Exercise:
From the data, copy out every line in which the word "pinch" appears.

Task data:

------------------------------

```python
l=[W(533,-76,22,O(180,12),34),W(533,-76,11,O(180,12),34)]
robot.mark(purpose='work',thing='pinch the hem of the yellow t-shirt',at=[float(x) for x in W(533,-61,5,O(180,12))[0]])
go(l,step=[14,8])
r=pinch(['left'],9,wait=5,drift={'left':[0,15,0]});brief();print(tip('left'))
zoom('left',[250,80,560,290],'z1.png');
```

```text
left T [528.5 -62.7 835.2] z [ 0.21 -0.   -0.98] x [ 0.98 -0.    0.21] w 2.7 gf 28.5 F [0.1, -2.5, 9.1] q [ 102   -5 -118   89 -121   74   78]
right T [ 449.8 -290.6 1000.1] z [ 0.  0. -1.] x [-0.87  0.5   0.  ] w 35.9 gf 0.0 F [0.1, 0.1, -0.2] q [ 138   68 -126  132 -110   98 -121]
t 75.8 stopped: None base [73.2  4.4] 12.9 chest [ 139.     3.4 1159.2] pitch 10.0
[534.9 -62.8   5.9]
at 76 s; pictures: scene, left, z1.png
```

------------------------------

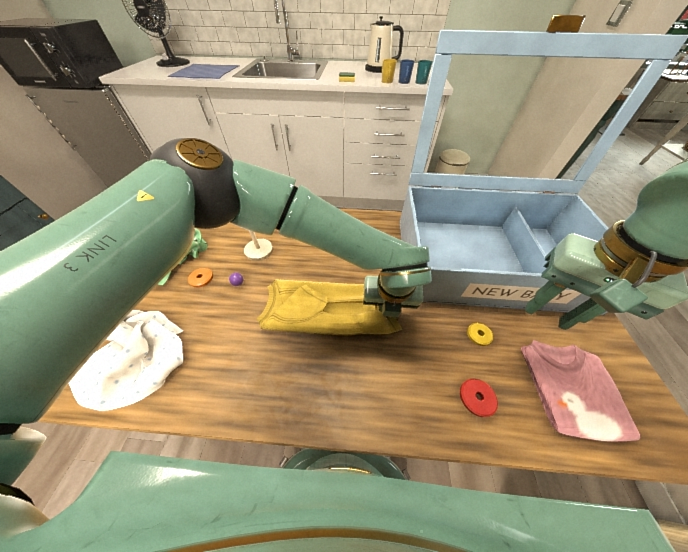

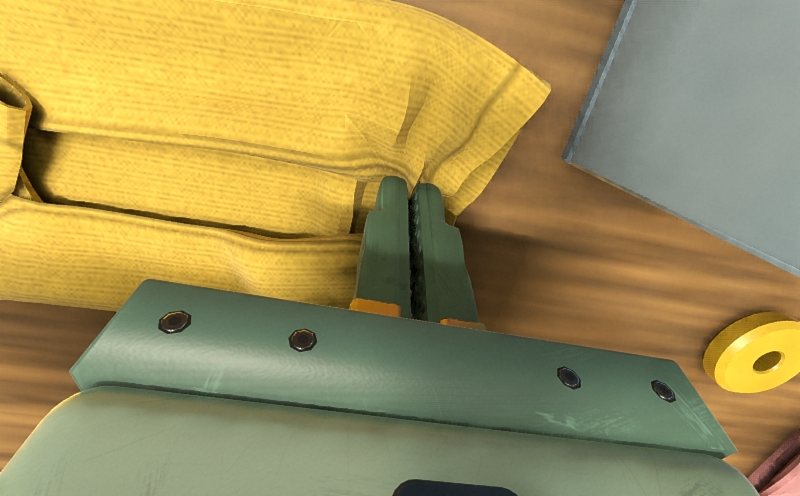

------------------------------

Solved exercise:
robot.mark(purpose='work',thing='pinch the hem of the yellow t-shirt',at=[float(x) for x in W(533,-61,5,O(180,12))[0]])
r=pinch(['left'],9,wait=5,drift={'left':[0,15,0]});brief();print(tip('left'))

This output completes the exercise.